The deals in mergers and acquisitions have been expanding so far, as diversification and access to technology have become backbone of developments in many firms across the country. Similarly, relatable aspects emerge from a very long time that contains paramount importance to light upon.
One such aspect is definable as “Escrow Account in M & A Transactions. Let us have a brief talk about the topic while understanding the crucial points and recent changes that have taken place.
Tune into this video, where LawWiser takes you through the concept of ‘Escrow Accounts in M & A transactions’.
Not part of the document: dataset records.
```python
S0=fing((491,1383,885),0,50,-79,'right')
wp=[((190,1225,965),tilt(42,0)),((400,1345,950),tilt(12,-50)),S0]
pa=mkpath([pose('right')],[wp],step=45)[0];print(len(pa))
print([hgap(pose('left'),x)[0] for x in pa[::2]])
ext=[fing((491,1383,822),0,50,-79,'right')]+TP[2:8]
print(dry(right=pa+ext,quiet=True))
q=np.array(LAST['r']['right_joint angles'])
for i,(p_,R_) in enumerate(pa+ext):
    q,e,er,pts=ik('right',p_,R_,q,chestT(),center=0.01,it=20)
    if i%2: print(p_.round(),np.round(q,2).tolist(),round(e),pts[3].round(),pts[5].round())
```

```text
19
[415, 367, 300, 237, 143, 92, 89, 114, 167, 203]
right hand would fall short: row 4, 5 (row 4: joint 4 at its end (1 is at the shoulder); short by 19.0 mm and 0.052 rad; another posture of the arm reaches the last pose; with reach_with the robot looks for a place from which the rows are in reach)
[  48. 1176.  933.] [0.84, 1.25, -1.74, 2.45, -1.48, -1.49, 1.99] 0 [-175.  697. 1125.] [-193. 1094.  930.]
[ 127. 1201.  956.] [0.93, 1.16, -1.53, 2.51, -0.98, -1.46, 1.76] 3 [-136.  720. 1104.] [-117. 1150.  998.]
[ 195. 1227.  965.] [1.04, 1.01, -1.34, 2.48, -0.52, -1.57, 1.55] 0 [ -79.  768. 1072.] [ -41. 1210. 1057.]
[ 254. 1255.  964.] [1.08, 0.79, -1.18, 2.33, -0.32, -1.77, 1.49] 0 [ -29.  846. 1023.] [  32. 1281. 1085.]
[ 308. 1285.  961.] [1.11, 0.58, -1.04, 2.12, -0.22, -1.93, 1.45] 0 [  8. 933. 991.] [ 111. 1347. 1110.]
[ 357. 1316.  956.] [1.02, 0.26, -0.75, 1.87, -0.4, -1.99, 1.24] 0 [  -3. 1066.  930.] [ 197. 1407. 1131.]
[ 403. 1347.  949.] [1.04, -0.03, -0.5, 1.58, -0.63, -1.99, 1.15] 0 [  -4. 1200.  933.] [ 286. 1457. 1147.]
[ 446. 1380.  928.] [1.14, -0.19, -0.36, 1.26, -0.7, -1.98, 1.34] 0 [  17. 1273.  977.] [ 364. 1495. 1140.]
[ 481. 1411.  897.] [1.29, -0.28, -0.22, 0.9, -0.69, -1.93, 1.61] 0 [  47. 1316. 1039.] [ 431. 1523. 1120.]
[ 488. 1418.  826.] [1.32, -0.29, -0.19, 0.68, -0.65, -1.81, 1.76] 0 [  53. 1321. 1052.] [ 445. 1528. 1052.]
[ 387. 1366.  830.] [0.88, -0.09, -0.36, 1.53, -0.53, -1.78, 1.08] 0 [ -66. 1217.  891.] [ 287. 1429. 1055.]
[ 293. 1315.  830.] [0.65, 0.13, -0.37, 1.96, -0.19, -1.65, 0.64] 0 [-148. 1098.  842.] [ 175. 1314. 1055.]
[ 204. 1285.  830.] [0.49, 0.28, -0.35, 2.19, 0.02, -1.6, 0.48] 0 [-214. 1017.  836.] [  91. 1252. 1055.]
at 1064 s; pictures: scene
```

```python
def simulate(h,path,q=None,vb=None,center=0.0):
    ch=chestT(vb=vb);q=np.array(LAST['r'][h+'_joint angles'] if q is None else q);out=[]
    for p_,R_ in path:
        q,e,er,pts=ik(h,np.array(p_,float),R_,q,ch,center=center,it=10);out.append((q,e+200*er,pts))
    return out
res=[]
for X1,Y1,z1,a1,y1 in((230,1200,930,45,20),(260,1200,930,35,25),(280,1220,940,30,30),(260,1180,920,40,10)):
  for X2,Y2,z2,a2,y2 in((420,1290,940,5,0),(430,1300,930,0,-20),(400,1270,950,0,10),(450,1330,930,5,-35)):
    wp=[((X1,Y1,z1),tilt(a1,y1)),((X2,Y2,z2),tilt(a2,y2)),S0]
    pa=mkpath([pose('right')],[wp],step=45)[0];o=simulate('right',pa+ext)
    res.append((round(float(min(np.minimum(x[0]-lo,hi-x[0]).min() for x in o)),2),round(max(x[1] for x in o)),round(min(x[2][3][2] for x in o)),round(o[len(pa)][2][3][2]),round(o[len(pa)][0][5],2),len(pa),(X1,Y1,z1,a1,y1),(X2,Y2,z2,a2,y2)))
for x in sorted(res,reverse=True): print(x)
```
Watch Prabhjot Singh explain the role of Escrow Accounts in Mergers and Acquisitions, the laws related to it, and the changes that have taken place through the guidelines released by the RBI.
What is an Escrow Account?
An Escrow Account can be notably is definable as a process when a particular portion of funds or assets is trustily kept in the third party’s account.
Uses of Escrow
Account Although Escrow Accounts are in use for mergers and acquisitions and cross-border transactions.
The use of such accounts is not neglectable in the transactions related to financial services and real estate matters.
1. First and the most obvious reason for using such an account can be highlightable as the extra degree of safety that the parties generally opt for.
2. Secondly, such accounts are usable by the parties who live in different parts of the world.
3. Lastly, it is usable when the transactions contain some percentage of complexity.
For processing with such accounts in mergers and acquisitions.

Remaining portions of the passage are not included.